On Friday, February 4, 2022 12:39:09 PM EST Russ Allbery wrote:
> The Wanderer <wanderer@fastmail.fm> writes:
> > What I read Scott as having been suggesting, by contrast, is that people
> > instead do copyright review for packages already in Debian, which may
> > well have had changes that did not have to pass through NEW and that
> > might not have been able to pass the NEW copyright review.
> > 
> > If a practice of doing that latter were established and sufficiently
> > widespread, then it would not be as important to do the review for every
> > package in NEW, and the FTP team might feel less of a need to insist
> > that the review take place at that stage of things.
> 
> Various people have different reactions to and opinions about the
> necessity of this review, which I understand and which is great for
> broadening the discussion.  But I feel like we're starting to lose track
> of my original point, namely that I don't see why we are prioritizing this
> particular category of bugs over every other type of bug in Debian.  The
> justification has always been dire consequences if we don't stamp out all
> of these bugs, but to be honest I think this is wildly unlikely.
> 
> In other words, this thread is once again drifting into a discussion of
> how to do copyright review *better*, when my original point is that we
> should seriously consider not doing the current type of incredibly tedious
> and nit-picky copyright review *at all*, and instead rely more on
> upstream's assertions, automated tools, and being reactive in solving the
> bugs that people actually care about (i.e., notice).
> 
> In other words, what if, when upstream said "this whole package is covered
> by the MIT license," we just defaulted to believing them?  And if there's
> some file buried in there that's actually covered by the GPL, we fixed
> that when someone brought it to our attention, or when we were able to
> detect it with automated tools, but we didn't ask people to spend hours
> reviewing the license headers on every source file?  What, concretely,
> would go wrong?
> 
> Scott correctly points out that there are a ton of copyright bugs in
> Debian *anyway*, despite NEW review.  He sees this as a reason for not
> relaxing our review standards.  I see it as the exact opposite: evidence
> that our current review standards are not achieving the 100% correctness
> we have claimed to be striving for, and the nearly complete lack of
> practical consequences for that failure.  It really seems to me like
> evidence that this task is not as important as we think it is.

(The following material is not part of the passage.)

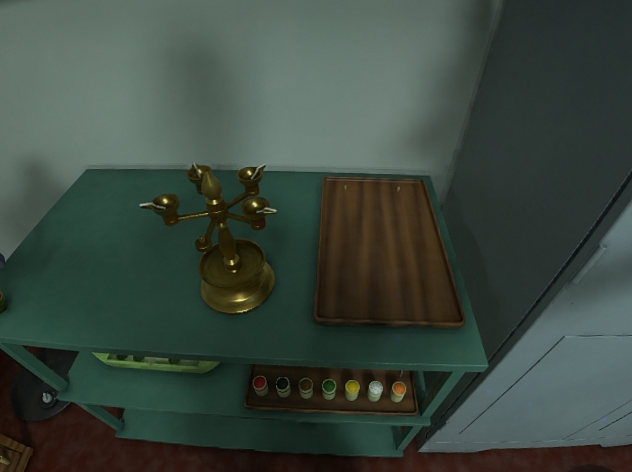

A substantial fraction of packages uploaded to New are not deemed to be 
sufficiently policy compliant to enter the archive.  I don't have numbers, but 
if it was more than a quarter of them, I wouldn't be surprised.  It's true 
that the bulk of that is due to copyright/license issues, but it's not all of 
it.  While most of the severe bugs we find are in this area, that's not all we 
look for.

I disagree with the premise that all DDs can and do create packages of 
sufficient quality that no check point is needed to assess them before they 
enter the archive.  My experience is that this is just not true.  We review a 
lot of genuinely awful stuff that's uploaded even when it's known there will be 
a review in New.

If we kept the New queue in place, but didn't review the correctness of d/
copyright, it would make it faster to review packages, but I don't think it 
makes sense to make that one aspect of policy that the FTP Team decides to 
ignore.  I think most of your argument is with Policy 2.3.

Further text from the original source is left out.